2020 (The Point Of Departure) | modern classical

Ed Harcourt ha definito il suo nuovo lavoro - intitolato “Monochrome To Colour” - una fuga dalla monotonia. In effetti, il nono album del talentuoso musicista inglese e seconda raccolta prettamente strumentale dopo il malinconico “Beyond The End” (2018) dipinge variegate e vibranti strutture sonore ad ampio raggio.
Il compositore ha combinato diversi elementi musicali in questo disco, adeguati a formare un insieme omogeneo, nient’affatto semplice e ancor meno scontato: new age, modern classical, elettronica e sano rock si uniscono tra loro in astratti respiri di romanticismo.

L’atmosfera di fondo è contradditoria, si muove tra battute tetre e staffilate di luminosa allegria. Per certi versi, è come se l'artista stesse cercando di conciliare le incoerenze della vita per creare una perfetta coesione armoniosa, volta a dimostrare che la complessità dell’esistenza può utilizzare i suoi infiniti e simbiotici paradossi nel modo più irresistibile.
Gli archi, la musica elettronica e una drammatica batteria introducono la crepuscolare “First Light”, tangibile immagine di un'esperienza meditativa vissuta. I gravi accordi iniziali di “Ascension” conducono a una spensierata melodia di pianoforte che evolve, a sorpresa, in un ritmo dai toni rockeggianti, per sfilare su territori più introversi in “Drowning In Dreams”, dove un monotono suono elettronico ha il pregio di tuffarsi in un commovente violino, accompagnato da percussioni militari e ottoni. Vale la pena dare un’occhiata all’evocativo videoclip girato in Islanda dal fotografo e produttore Steve Gullick.

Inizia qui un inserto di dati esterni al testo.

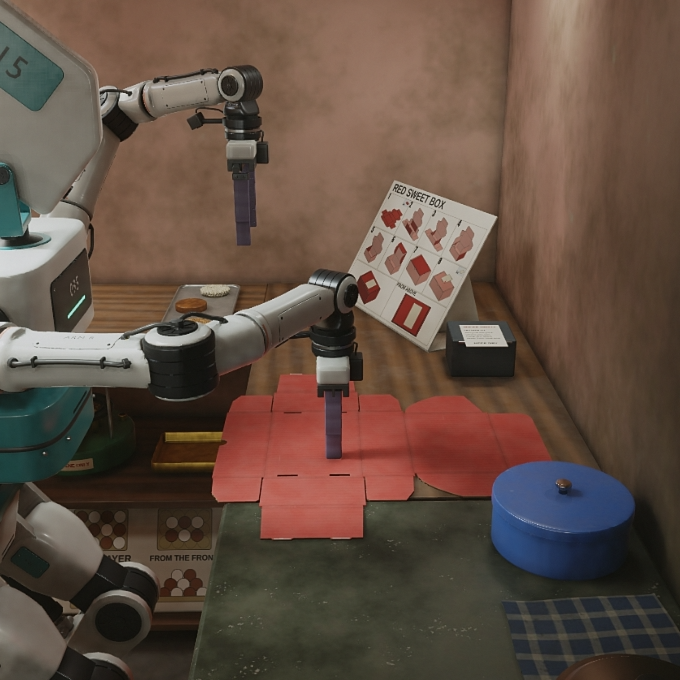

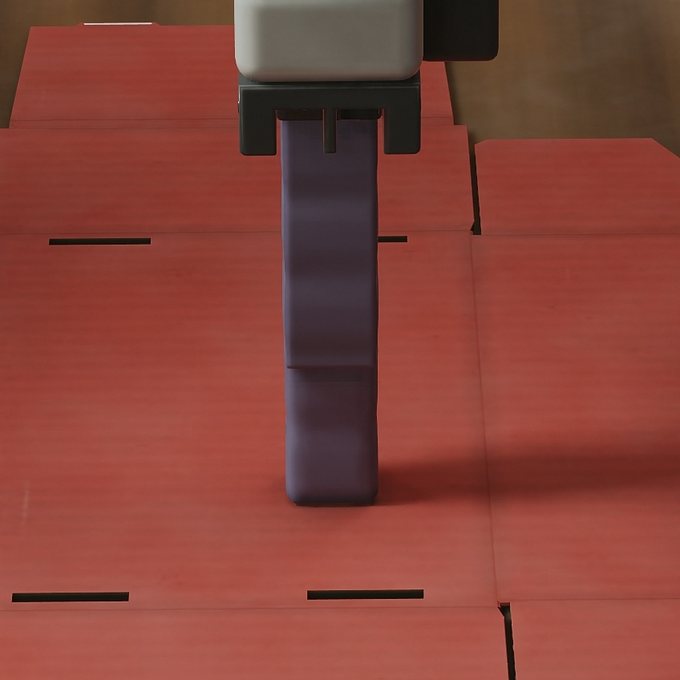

“Only The Darkness Smiles” danza con serpeggiante gioia festosa, finché affascinanti toni sintetici ipnotizzano e sbocciano in una vera e propria epifania sinfonica nella sontuosa “Death Of The Siren”. Salendo con una sbalorditiva serenità, “After The Carnival” avanza con solennità e accompagna alle percussioni che inaugurano “Last Rites”, anello di congiunzione dalle ispirate note di pianoforte e attraenti ebollizioni orchestrali.
La dolcezza si accentua. L’emotività di “Her Blood Is Volcanic” ribolle d'inquieto romanticismo, mentre la sentimentale tastiera modellata su silenziosi strimpelli di sottofondo suggerisce un vero e proprio tributo passionale in “So, Here’s To You, Hally” e un delizioso rintocco apre l'insolita ed evocativa “Childhood”. Lo splendore multistrato di “King Raman” si espande gradualmente e traina alla conclusiva e sorniona title track, corredata da un ritornello spettrale e da un finale ordinato e potente.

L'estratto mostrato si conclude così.